Buried ten feet down she was safely beyond his reach.

If the girl had been under his direct control and easily accessible, like some irresistible pastry in the refrigerator, he wouldn’t have been able to restrain himself from doing things to her. He would rape her and kill her as he’d done to so many other pretty young women. He’d never have been able to stop the impulse. That wouldn’t do at all.

He recalled the puppy he’d been given as a boy, how much he loved its softness, its fragility. But how could you truly appreciate such fragility without crushing its tiny bones? Very nearly impossible to resist.

Burying her deep was like putting a lock on the refrigerator.

He was listening so hard, with such fascination, to the mewling, faint as a radio station that hadn’t been fully tuned in, that he almost didn’t hear the far louder crunch of a car’s tires on the dirt road out front. If that was the neighbor again, still looking for his damned mongrel, he would have to do something about it finally.

Back in the house, he strode to the front and looked out the window. A police cruiser, dark blue with white lettering: PINE RIDGE POLICE.

He didn’t know the town even had its own police force.

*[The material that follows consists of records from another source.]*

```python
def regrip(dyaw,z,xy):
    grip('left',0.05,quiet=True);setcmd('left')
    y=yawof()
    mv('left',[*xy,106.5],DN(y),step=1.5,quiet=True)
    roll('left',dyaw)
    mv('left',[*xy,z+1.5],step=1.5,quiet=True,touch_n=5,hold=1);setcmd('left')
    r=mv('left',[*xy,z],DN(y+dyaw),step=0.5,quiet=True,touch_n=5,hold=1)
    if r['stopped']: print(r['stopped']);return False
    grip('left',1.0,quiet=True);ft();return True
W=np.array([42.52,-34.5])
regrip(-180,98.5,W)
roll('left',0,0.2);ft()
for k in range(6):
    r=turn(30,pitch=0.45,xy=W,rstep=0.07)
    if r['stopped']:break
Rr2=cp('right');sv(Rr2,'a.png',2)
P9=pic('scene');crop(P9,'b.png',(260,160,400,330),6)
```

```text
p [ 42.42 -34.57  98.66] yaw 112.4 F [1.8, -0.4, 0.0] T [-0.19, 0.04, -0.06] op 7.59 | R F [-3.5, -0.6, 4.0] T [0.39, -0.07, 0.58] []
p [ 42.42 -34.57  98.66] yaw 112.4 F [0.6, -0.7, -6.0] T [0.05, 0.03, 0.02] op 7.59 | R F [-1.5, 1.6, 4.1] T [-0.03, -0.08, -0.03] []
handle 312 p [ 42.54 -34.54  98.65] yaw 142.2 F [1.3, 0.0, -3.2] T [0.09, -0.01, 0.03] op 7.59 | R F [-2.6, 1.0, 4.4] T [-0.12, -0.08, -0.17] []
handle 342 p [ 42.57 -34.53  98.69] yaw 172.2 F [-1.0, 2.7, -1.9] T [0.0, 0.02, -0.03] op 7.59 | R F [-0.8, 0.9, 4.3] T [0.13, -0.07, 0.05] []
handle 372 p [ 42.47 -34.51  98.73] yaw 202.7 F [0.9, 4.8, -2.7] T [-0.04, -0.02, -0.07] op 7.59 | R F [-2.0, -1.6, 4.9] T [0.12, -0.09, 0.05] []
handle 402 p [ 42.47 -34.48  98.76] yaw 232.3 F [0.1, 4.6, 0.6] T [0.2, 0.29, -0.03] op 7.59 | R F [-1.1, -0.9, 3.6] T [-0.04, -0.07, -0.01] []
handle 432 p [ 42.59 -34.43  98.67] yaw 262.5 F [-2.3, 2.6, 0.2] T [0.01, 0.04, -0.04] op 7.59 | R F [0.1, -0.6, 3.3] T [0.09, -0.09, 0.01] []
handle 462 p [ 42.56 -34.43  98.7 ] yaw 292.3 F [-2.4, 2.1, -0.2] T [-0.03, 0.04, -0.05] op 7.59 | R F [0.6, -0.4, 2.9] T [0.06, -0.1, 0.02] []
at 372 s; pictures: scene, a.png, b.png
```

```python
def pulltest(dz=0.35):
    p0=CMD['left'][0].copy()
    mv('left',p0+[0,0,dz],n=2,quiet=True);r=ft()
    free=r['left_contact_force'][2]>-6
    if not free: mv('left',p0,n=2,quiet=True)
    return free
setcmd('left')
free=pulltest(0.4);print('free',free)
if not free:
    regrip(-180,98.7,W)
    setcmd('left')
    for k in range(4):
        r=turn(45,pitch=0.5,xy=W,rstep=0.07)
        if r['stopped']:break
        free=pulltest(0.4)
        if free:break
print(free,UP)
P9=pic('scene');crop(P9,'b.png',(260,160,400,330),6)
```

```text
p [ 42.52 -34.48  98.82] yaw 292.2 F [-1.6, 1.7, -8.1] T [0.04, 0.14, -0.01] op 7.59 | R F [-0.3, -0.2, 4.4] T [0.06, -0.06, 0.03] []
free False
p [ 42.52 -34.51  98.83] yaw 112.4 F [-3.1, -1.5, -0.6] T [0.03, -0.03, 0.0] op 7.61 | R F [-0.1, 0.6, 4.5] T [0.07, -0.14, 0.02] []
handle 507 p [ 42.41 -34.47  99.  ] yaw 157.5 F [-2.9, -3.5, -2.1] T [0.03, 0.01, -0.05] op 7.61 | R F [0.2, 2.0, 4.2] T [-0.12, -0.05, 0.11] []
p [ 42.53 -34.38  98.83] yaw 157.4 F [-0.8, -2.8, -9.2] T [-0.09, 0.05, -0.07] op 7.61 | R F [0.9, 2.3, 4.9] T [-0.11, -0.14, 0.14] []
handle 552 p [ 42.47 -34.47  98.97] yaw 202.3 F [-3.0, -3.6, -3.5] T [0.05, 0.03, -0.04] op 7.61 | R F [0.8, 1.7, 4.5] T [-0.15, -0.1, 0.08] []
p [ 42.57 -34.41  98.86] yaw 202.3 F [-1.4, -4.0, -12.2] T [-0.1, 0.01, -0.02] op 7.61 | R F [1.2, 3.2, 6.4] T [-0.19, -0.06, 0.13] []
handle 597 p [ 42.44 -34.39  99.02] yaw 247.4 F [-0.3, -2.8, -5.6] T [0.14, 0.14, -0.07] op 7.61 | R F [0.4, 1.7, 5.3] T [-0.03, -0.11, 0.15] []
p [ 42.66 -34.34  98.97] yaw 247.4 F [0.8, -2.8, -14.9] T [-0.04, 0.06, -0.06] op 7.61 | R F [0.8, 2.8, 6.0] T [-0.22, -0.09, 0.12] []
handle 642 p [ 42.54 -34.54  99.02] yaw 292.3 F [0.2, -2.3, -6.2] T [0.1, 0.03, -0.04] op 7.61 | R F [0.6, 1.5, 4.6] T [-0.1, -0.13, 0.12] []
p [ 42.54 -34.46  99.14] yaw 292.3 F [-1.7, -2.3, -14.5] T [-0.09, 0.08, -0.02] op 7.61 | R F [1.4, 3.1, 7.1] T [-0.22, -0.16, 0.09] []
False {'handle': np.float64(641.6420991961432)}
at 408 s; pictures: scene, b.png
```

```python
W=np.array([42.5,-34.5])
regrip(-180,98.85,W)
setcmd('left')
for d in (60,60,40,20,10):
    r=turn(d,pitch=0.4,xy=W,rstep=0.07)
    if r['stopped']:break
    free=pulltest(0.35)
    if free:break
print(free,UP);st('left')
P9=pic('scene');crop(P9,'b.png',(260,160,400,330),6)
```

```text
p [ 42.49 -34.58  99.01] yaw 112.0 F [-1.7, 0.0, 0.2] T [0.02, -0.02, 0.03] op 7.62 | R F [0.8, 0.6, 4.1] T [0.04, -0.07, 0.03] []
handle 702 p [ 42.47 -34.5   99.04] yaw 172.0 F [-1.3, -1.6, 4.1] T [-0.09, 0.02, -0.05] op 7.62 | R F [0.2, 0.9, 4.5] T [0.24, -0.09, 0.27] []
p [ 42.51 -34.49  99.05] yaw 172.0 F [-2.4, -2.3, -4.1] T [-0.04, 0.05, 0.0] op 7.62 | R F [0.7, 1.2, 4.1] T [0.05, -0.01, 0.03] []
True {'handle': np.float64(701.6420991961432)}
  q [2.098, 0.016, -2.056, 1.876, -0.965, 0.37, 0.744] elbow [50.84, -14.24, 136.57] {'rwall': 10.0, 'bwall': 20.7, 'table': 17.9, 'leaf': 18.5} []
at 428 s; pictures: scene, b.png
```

A gawky young man got out and gazed at the house with apprehension. He couldn’t have been more than twenty-five. He was tall and scrawny with ears that stuck out like jug handles.

By the time the policeman rang the door buzzer, Dragomir was wearing a long brown mullet wig.

He suspected the policeman was here about the dog. He stood on the front porch, shifting his weight from foot to foot, his long spindly arms hanging awkwardly at his side.

“How’re you doing?” he said. “I’m Officer Kent. Could I ask you a few questions?”